By Raïssa Robles
Hearing a clatter and voices outside the bedroom where I was staying, I peeked out and saw this wiry woman dragging a suitcase up the second floor landing.
“Hi!” she said with a bright, welcoming smile, the kind of smile that flashes between the best of long-time friends.
In truth, it was the first – and the last time – I met Gina Lopez.
It was autumn of 2017. I was then a guest of the Philippine-American Writers and Artists, Inc. in San Francisco. PAWA had lodged me with Chita and Dickie Taylor in order to talk about my book Marcos Martial Law: Never Again before various audiences.

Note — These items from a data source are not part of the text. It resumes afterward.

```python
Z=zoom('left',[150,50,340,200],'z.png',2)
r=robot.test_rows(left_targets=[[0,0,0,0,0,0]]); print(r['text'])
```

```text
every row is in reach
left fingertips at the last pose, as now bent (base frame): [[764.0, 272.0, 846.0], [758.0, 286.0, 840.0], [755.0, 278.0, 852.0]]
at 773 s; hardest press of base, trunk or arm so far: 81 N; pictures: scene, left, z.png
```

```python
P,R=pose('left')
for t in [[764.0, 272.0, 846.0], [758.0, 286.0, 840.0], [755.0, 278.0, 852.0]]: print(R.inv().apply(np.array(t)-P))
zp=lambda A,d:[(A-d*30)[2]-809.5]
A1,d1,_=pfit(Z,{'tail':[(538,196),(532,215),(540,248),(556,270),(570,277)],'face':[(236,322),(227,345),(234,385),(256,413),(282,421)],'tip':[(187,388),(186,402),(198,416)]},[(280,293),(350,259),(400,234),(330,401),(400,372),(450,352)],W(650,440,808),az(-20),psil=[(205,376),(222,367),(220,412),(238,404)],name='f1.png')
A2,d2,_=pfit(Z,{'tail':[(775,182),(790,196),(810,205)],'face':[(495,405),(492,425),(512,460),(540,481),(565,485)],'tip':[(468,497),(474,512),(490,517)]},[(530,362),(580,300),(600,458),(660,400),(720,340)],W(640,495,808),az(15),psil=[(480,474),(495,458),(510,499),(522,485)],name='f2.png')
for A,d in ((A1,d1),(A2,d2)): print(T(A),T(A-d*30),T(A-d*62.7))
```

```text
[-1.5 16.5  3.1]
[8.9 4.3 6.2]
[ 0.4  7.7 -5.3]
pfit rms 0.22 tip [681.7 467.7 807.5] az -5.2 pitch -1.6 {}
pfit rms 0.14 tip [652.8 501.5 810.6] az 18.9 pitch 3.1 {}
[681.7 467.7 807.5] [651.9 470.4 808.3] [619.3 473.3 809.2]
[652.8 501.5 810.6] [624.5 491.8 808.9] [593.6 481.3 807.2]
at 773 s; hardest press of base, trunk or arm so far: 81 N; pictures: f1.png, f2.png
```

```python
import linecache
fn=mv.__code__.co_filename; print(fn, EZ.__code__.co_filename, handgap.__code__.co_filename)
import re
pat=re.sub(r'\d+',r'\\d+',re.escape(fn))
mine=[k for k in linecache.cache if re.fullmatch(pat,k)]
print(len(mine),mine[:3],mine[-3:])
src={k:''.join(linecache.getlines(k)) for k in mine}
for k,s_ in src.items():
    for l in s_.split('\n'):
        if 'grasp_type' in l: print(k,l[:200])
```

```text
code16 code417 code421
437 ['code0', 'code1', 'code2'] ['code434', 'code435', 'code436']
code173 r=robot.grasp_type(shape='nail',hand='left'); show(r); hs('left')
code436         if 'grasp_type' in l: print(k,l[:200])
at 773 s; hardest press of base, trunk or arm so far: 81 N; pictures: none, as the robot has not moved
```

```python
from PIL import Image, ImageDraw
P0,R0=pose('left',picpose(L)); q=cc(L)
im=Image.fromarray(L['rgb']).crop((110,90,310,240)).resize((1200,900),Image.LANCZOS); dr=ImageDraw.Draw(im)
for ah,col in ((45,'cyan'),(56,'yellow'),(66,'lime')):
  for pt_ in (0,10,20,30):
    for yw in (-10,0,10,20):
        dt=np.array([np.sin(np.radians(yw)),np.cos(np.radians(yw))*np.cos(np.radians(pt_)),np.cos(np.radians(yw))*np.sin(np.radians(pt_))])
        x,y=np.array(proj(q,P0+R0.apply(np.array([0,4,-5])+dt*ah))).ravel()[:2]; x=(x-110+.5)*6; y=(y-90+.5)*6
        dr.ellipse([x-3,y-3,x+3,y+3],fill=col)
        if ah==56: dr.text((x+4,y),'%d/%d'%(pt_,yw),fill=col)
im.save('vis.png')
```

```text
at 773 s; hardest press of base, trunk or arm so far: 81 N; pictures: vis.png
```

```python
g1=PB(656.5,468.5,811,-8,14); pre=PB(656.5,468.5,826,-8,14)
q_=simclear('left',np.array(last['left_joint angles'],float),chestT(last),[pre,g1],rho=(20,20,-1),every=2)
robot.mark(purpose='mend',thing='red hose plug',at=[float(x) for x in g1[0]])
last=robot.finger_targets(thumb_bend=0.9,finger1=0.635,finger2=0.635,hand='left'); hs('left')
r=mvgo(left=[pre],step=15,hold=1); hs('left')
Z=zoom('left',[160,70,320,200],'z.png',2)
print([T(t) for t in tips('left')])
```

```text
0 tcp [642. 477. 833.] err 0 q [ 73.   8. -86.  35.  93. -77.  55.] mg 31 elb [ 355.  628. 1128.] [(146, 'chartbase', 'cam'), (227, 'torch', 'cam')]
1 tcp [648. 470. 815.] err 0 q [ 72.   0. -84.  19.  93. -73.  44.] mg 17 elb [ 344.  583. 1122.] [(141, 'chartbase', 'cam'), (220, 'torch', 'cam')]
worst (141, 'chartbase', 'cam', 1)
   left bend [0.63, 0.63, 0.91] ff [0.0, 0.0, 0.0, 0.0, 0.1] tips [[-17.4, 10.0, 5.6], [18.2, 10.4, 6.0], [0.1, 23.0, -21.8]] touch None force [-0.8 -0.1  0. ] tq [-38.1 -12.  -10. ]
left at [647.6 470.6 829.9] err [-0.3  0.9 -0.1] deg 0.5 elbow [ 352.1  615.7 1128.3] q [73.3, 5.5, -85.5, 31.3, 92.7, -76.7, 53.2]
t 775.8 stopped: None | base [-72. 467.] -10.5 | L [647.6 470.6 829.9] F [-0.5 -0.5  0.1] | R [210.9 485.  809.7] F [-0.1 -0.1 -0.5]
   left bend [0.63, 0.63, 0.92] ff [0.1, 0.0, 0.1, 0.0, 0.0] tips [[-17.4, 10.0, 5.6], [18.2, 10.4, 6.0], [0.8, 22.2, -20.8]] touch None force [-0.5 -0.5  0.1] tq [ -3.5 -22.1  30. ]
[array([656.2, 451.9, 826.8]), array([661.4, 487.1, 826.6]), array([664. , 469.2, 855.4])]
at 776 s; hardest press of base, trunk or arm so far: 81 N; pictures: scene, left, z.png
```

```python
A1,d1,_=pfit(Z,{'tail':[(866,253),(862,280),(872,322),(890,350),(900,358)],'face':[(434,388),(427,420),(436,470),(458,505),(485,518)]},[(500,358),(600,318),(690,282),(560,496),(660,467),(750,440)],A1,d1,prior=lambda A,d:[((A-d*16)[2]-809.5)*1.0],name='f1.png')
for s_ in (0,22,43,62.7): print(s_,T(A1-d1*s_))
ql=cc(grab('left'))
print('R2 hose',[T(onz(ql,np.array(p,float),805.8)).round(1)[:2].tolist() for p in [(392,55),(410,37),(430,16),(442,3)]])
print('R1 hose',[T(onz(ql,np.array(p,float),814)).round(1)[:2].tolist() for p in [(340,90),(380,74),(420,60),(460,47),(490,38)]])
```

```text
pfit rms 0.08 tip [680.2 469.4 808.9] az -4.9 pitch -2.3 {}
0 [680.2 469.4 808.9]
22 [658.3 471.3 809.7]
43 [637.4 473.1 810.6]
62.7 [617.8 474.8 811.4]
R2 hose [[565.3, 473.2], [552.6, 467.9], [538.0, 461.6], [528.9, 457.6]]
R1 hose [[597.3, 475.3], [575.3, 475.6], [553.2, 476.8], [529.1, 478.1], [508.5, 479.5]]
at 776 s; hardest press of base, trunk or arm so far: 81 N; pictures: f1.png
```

It took me some time to realize that Chita was Conchita La’O, wife of my late Manila Chronicle newspaper boss, Eugenio “Geny” Lopez, Jr. Chita had married Dickie Taylor.
Chita told me that her daughter Gina was arriving very late one night. I shouldn’t worry if I heard noises in the corridor.
When Gina had deposited her suitcase in another bedroom, she invited me to join her in the kitchen downstairs. It was past midnight and I still had a speech to write.
But, never mind. I was curious to see Gina whom I had only seen in the news ordering the closure of mining companies polluting the environment.
When we were seated, Gina lost no time flicking through her iPhone, showing me videos of villagers she was helping.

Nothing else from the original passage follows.